May all beings be free.
PUBLISHER’S ACKNOWLEDGMENT
The Publisher gratefully acknowledges the generous help of the Hershey Family Foundation in sponsoring the publication of this book.
FOREWORD
I LIKE TO KEEP INFORMED about my various fields of interest, especially the yoga tradition, but few of hundreds of publications that cross my desk each year succeed in holding my attention for long. Now and then, however, the weekly influx of books and manuscripts includes a work that is truly worthwhile and captivates me. Frank Jude Boccio’s Mindfulness Yoga is such a work.
I am happy about this for two reasons. First, this book addresses a subject matter that is important and timely, and second, I have had the pleasure of Frank Jude’s recent participation in the first seven-hundred-hour teacher-training program offered by Yoga Research and Education Center. His quiet presence, unobtrusive service, and thoughtful observations contributed significantly to the quality of our program, and I have since come to value him as a heartfelt Dharma brother. When he asked me to write this foreword, I happily agreed to do so.
It makes sense in a foreword to a book such as this to begin with some personal remarks. When, at the age of fourteen, I discovered the incredibly rich world of yoga, I knew I had found my spiritual home. Three or four years later, it became obvious to me that I should and indeed would dedicate my personal and professional life to exploring yoga’s ancient heritage. I wrote my first book—on yoga, of course—at the age of nineteen, and since then have authored many more on this and related subjects. At that time, I also encountered Buddhism for the first time and was impressed with the formidable clarity and perceptiveness of the Buddha’s Dharma and came to hold Buddha and his teaching in the highest esteem. Yet I turned to Hindu yoga for my practice and study, because I felt that it would be more accessible for a budding scholar/writer/practitioner like myself.

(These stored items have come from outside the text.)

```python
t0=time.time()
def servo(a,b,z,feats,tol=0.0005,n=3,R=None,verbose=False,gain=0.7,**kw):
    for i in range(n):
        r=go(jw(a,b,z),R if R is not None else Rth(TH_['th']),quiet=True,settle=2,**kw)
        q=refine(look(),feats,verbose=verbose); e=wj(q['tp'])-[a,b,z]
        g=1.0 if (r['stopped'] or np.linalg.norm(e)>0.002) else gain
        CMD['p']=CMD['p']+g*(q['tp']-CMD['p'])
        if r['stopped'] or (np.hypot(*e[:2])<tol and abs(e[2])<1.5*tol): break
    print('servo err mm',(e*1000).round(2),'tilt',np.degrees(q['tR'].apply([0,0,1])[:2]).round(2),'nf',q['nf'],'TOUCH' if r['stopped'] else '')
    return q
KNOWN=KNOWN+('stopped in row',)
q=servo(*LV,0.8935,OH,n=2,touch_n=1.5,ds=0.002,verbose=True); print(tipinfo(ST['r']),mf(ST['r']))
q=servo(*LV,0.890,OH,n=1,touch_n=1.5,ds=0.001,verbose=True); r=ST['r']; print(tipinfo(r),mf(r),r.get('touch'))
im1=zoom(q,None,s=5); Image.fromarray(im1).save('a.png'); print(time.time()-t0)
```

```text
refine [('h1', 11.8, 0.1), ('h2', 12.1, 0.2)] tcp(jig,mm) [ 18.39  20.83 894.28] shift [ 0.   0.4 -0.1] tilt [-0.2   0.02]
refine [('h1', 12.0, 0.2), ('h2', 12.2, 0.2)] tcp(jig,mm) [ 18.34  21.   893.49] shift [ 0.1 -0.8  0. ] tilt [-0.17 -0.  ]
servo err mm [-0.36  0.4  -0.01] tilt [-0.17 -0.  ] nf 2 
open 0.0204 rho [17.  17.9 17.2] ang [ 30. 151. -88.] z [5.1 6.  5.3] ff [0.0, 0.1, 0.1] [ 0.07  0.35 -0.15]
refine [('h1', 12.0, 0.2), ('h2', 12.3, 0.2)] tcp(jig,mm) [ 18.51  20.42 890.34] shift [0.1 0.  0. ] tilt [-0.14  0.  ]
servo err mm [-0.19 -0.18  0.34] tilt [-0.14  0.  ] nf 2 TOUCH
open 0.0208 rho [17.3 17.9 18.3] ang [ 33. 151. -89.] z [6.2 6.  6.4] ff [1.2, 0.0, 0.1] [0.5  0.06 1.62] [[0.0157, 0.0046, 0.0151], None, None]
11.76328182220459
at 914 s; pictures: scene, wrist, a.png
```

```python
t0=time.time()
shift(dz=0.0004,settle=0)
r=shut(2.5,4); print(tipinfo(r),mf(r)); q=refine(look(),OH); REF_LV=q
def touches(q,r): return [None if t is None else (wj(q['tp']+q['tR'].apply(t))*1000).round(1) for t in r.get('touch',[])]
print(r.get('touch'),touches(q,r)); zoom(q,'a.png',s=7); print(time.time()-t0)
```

In the early 1970s, after having worked intensively with Hindu yoga, I translated a couple of books on Buddhism from English into German and vice versa. It was not until 1994, however, that I encountered more incisively the world of Buddhist yoga—in theory and practice—in the form of Tibetan Vajrayana. From that moment on, I have thought deeply about the relationship between Hindu and Buddhist spirituality, which also is one of the focal points of Frank Jude’s work.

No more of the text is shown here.